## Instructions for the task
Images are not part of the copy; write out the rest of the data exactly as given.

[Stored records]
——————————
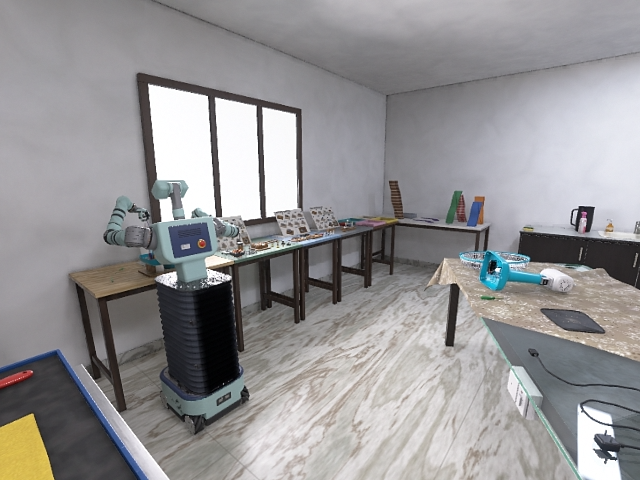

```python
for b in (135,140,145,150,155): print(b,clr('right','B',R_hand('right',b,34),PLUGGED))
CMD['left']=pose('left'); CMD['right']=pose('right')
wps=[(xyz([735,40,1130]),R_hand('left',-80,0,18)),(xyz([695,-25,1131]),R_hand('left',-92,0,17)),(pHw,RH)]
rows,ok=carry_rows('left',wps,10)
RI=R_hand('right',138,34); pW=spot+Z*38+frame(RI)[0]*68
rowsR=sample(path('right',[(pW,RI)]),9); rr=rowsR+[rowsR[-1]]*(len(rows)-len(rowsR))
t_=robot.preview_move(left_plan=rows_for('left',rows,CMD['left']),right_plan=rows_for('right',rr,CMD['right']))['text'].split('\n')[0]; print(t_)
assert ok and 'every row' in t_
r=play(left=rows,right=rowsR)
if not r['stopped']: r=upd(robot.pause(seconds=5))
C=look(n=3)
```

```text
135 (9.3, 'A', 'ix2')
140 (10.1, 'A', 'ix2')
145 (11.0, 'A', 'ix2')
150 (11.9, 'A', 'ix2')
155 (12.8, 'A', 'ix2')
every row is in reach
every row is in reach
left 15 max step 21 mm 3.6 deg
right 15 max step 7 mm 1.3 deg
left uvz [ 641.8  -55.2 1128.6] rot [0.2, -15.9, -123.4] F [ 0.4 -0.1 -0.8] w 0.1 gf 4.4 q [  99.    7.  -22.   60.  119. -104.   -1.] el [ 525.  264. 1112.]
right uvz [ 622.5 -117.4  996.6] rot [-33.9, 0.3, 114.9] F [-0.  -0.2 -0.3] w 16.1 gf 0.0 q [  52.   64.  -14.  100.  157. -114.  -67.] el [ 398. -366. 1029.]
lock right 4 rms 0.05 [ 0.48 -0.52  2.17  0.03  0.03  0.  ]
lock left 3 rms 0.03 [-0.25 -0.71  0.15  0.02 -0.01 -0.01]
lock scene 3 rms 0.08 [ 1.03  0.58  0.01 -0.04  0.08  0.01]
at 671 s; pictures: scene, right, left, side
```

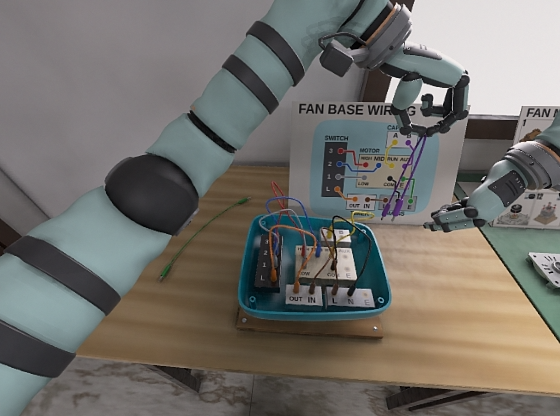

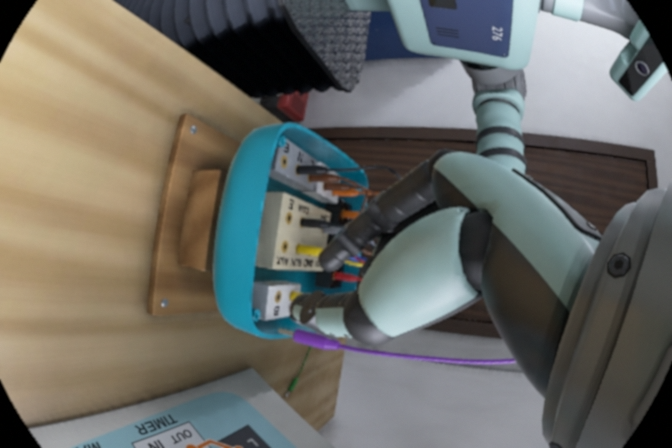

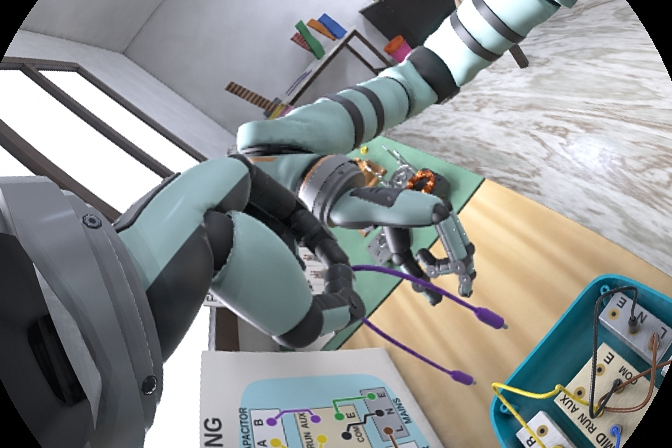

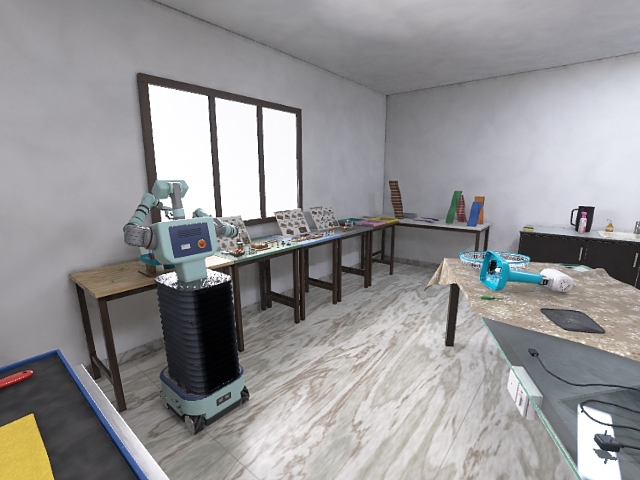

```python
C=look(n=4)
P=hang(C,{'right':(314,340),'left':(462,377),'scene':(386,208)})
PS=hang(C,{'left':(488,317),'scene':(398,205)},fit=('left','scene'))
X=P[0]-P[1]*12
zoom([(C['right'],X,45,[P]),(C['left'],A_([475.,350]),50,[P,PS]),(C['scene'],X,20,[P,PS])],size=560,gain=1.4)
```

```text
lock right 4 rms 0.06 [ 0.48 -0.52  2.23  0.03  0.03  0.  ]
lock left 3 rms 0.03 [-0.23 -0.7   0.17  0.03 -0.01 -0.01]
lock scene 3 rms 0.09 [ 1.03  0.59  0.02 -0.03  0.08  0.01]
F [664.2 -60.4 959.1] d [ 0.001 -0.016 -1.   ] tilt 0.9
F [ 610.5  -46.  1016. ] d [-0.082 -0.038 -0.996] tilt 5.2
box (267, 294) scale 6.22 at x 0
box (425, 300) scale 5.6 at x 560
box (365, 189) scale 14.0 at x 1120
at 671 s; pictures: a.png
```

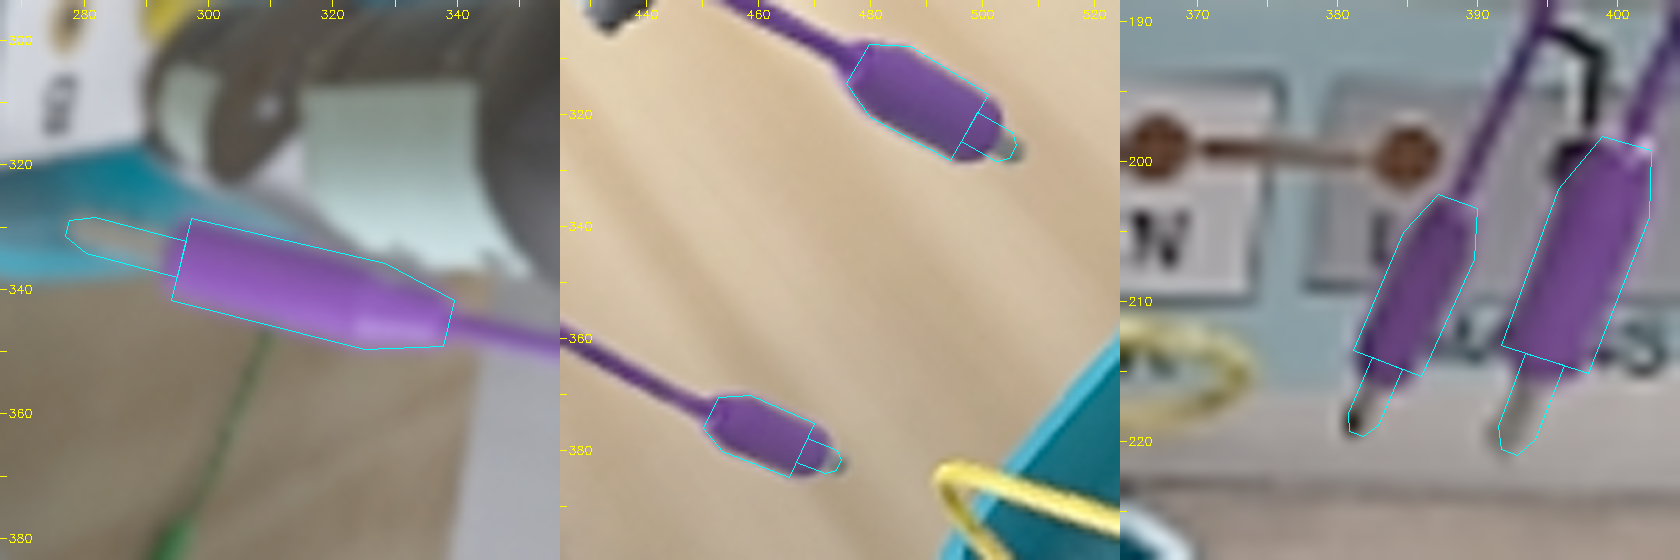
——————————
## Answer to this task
```python
for b in (135,140,145,150,155): print(b,clr('right','B',R_hand('right',b,34),PLUGGED))
CMD['left']=pose('left'); CMD['right']=pose('right')
wps=[(xyz([735,40,1130]),R_hand('left',-80,0,18)),(xyz([695,-25,1131]),R_hand('left',-92,0,17)),(pHw,RH)]
rows,ok=carry_rows('left',wps,10)
RI=R_hand('right',138,34); pW=spot+Z*38+frame(RI)[0]*68
rowsR=sample(path('right',[(pW,RI)]),9); rr=rowsR+[rowsR[-1]]*(len(rows)-len(rowsR))
t_=robot.preview_move(left_plan=rows_for('left',rows,CMD['left']),right_plan=rows_for('right',rr,CMD['right']))['text'].split('\n')[0]; print(t_)
assert ok and 'every row' in t_
r=play(left=rows,right=rowsR)
if not r['stopped']: r=upd(robot.pause(seconds=5))
C=look(n=3)
```

```text
135 (9.3, 'A', 'ix2')
140 (10.1, 'A', 'ix2')
145 (11.0, 'A', 'ix2')
150 (11.9, 'A', 'ix2')
155 (12.8, 'A', 'ix2')
every row is in reach
every row is in reach
left 15 max step 21 mm 3.6 deg
right 15 max step 7 mm 1.3 deg
left uvz [ 641.8  -55.2 1128.6] rot [0.2, -15.9, -123.4] F [ 0.4 -0.1 -0.8] w 0.1 gf 4.4 q [  99.    7.  -22.   60.  119. -104.   -1.] el [ 525.  264. 1112.]
right uvz [ 622.5 -117.4  996.6] rot [-33.9, 0.3, 114.9] F [-0.  -0.2 -0.3] w 16.1 gf 0.0 q [  52.   64.  -14.  100.  157. -114.  -67.] el [ 398. -366. 1029.]
lock right 4 rms 0.05 [ 0.48 -0.52  2.17  0.03  0.03  0.  ]
lock left 3 rms 0.03 [-0.25 -0.71  0.15  0.02 -0.01 -0.01]
lock scene 3 rms 0.08 [ 1.03  0.58  0.01 -0.04  0.08  0.01]
at 671 s; pictures: scene, right, left, side
```





```python
C=look(n=4)
P=hang(C,{'right':(314,340),'left':(462,377),'scene':(386,208)})
PS=hang(C,{'left':(488,317),'scene':(398,205)},fit=('left','scene'))
X=P[0]-P[1]*12
zoom([(C['right'],X,45,[P]),(C['left'],A_([475.,350]),50,[P,PS]),(C['scene'],X,20,[P,PS])],size=560,gain=1.4)
```

```text
lock right 4 rms 0.06 [ 0.48 -0.52  2.23  0.03  0.03  0.  ]
lock left 3 rms 0.03 [-0.23 -0.7   0.17  0.03 -0.01 -0.01]
lock scene 3 rms 0.09 [ 1.03  0.59  0.02 -0.03  0.08  0.01]
F [664.2 -60.4 959.1] d [ 0.001 -0.016 -1.   ] tilt 0.9
F [ 610.5  -46.  1016. ] d [-0.082 -0.038 -0.996] tilt 5.2
box (267, 294) scale 6.22 at x 0
box (425, 300) scale 5.6 at x 560
box (365, 189) scale 14.0 at x 1120
at 671 s; pictures: a.png
```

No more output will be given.